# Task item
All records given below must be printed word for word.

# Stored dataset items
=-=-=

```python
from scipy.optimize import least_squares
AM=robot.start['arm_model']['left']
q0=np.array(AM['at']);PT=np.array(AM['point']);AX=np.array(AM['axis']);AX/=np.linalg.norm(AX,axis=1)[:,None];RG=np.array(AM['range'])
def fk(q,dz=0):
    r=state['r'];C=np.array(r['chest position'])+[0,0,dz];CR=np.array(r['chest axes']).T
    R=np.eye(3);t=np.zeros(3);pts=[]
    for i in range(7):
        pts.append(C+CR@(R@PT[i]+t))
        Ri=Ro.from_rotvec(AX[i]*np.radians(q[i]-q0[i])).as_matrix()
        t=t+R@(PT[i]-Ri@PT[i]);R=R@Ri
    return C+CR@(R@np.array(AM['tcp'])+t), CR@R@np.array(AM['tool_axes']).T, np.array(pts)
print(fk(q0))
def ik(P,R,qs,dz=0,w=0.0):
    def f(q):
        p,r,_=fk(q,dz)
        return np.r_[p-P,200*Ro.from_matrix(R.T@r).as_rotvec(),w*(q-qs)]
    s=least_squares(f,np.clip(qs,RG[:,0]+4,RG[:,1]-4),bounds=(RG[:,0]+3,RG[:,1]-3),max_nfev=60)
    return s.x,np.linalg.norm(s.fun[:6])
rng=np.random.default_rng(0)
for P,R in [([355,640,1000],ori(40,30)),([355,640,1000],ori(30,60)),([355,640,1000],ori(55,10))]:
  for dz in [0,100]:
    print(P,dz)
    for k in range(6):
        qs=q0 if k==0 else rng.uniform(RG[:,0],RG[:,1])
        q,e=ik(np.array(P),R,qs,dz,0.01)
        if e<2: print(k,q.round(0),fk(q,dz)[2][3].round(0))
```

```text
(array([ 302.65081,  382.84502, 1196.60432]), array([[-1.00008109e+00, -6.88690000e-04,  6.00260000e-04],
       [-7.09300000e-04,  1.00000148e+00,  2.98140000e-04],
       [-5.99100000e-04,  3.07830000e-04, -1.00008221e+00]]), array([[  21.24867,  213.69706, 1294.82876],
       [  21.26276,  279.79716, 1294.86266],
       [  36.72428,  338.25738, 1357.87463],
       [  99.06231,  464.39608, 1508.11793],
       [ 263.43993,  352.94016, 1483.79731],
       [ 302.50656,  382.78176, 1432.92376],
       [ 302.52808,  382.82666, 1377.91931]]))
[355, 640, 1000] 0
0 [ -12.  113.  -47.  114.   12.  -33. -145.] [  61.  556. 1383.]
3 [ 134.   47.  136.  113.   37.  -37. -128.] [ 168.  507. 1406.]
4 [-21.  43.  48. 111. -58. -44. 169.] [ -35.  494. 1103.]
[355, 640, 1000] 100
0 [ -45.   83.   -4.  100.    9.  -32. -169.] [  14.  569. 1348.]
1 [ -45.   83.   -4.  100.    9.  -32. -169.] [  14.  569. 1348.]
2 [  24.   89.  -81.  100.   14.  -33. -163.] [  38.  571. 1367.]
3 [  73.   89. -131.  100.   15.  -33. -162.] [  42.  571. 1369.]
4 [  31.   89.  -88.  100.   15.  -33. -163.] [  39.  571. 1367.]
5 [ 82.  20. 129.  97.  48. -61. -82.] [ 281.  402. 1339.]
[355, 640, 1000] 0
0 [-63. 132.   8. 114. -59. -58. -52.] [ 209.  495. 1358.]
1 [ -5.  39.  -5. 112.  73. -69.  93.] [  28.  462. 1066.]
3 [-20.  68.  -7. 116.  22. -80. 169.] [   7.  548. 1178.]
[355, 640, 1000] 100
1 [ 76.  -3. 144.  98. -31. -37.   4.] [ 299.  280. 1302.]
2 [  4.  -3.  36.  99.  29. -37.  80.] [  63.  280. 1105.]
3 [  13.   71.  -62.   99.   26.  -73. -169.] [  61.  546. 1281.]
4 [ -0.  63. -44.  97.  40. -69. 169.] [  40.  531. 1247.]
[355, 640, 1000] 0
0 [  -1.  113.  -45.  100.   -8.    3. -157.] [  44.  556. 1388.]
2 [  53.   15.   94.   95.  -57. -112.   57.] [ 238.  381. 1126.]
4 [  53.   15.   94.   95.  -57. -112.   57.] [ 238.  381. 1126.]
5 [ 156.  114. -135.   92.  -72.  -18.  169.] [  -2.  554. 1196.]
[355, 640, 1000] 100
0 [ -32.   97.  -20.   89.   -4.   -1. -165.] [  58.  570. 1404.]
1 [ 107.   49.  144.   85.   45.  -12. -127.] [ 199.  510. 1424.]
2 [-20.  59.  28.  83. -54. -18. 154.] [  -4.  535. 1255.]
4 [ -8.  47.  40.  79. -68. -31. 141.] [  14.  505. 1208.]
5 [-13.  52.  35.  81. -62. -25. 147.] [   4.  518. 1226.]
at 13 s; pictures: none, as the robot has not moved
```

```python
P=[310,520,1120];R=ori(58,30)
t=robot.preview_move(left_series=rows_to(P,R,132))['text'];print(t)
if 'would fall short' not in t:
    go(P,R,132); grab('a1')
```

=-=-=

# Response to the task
```python
from scipy.optimize import least_squares
AM=robot.start['arm_model']['left']
q0=np.array(AM['at']);PT=np.array(AM['point']);AX=np.array(AM['axis']);AX/=np.linalg.norm(AX,axis=1)[:,None];RG=np.array(AM['range'])
def fk(q,dz=0):
    r=state['r'];C=np.array(r['chest position'])+[0,0,dz];CR=np.array(r['chest axes']).T
    R=np.eye(3);t=np.zeros(3);pts=[]
    for i in range(7):
        pts.append(C+CR@(R@PT[i]+t))
        Ri=Ro.from_rotvec(AX[i]*np.radians(q[i]-q0[i])).as_matrix()
        t=t+R@(PT[i]-Ri@PT[i]);R=R@Ri
    return C+CR@(R@np.array(AM['tcp'])+t), CR@R@np.array(AM['tool_axes']).T, np.array(pts)
print(fk(q0))
def ik(P,R,qs,dz=0,w=0.0):
    def f(q):
        p,r,_=fk(q,dz)
        return np.r_[p-P,200*Ro.from_matrix(R.T@r).as_rotvec(),w*(q-qs)]
    s=least_squares(f,np.clip(qs,RG[:,0]+4,RG[:,1]-4),bounds=(RG[:,0]+3,RG[:,1]-3),max_nfev=60)
    return s.x,np.linalg.norm(s.fun[:6])
rng=np.random.default_rng(0)
for P,R in [([355,640,1000],ori(40,30)),([355,640,1000],ori(30,60)),([355,640,1000],ori(55,10))]:
  for dz in [0,100]:
    print(P,dz)
    for k in range(6):
        qs=q0 if k==0 else rng.uniform(RG[:,0],RG[:,1])
        q,e=ik(np.array(P),R,qs,dz,0.01)
        if e<2: print(k,q.round(0),fk(q,dz)[2][3].round(0))
```

```text
(array([ 302.65081,  382.84502, 1196.60432]), array([[-1.00008109e+00, -6.88690000e-04,  6.00260000e-04],
       [-7.09300000e-04,  1.00000148e+00,  2.98140000e-04],
       [-5.99100000e-04,  3.07830000e-04, -1.00008221e+00]]), array([[  21.24867,  213.69706, 1294.82876],
       [  21.26276,  279.79716, 1294.86266],
       [  36.72428,  338.25738, 1357.87463],
       [  99.06231,  464.39608, 1508.11793],
       [ 263.43993,  352.94016, 1483.79731],
       [ 302.50656,  382.78176, 1432.92376],
       [ 302.52808,  382.82666, 1377.91931]]))
[355, 640, 1000] 0
0 [ -12.  113.  -47.  114.   12.  -33. -145.] [  61.  556. 1383.]
3 [ 134.   47.  136.  113.   37.  -37. -128.] [ 168.  507. 1406.]
4 [-21.  43.  48. 111. -58. -44. 169.] [ -35.  494. 1103.]
[355, 640, 1000] 100
0 [ -45.   83.   -4.  100.    9.  -32. -169.] [  14.  569. 1348.]
1 [ -45.   83.   -4.  100.    9.  -32. -169.] [  14.  569. 1348.]
2 [  24.   89.  -81.  100.   14.  -33. -163.] [  38.  571. 1367.]
3 [  73.   89. -131.  100.   15.  -33. -162.] [  42.  571. 1369.]
4 [  31.   89.  -88.  100.   15.  -33. -163.] [  39.  571. 1367.]
5 [ 82.  20. 129.  97.  48. -61. -82.] [ 281.  402. 1339.]
[355, 640, 1000] 0
0 [-63. 132.   8. 114. -59. -58. -52.] [ 209.  495. 1358.]
1 [ -5.  39.  -5. 112.  73. -69.  93.] [  28.  462. 1066.]
3 [-20.  68.  -7. 116.  22. -80. 169.] [   7.  548. 1178.]
[355, 640, 1000] 100
1 [ 76.  -3. 144.  98. -31. -37.   4.] [ 299.  280. 1302.]
2 [  4.  -3.  36.  99.  29. -37.  80.] [  63.  280. 1105.]
3 [  13.   71.  -62.   99.   26.  -73. -169.] [  61.  546. 1281.]
4 [ -0.  63. -44.  97.  40. -69. 169.] [  40.  531. 1247.]
[355, 640, 1000] 0
0 [  -1.  113.  -45.  100.   -8.    3. -157.] [  44.  556. 1388.]
2 [  53.   15.   94.   95.  -57. -112.   57.] [ 238.  381. 1126.]
4 [  53.   15.   94.   95.  -57. -112.   57.] [ 238.  381. 1126.]
5 [ 156.  114. -135.   92.  -72.  -18.  169.] [  -2.  554. 1196.]
[355, 640, 1000] 100
0 [ -32.   97.  -20.   89.   -4.   -1. -165.] [  58.  570. 1404.]
1 [ 107.   49.  144.   85.   45.  -12. -127.] [ 199.  510. 1424.]
2 [-20.  59.  28.  83. -54. -18. 154.] [  -4.  535. 1255.]
4 [ -8.  47.  40.  79. -68. -31. 141.] [  14.  505. 1208.]
5 [-13.  52.  35.  81. -62. -25. 147.] [   4.  518. 1226.]
at 13 s; pictures: none, as the robot has not moved
```

```python
P=[310,520,1120];R=ori(58,30)
t=robot.preview_move(left_series=rows_to(P,R,132))['text'];print(t)
if 'would fall short' not in t:
    go(P,R,132); grab('a1')
```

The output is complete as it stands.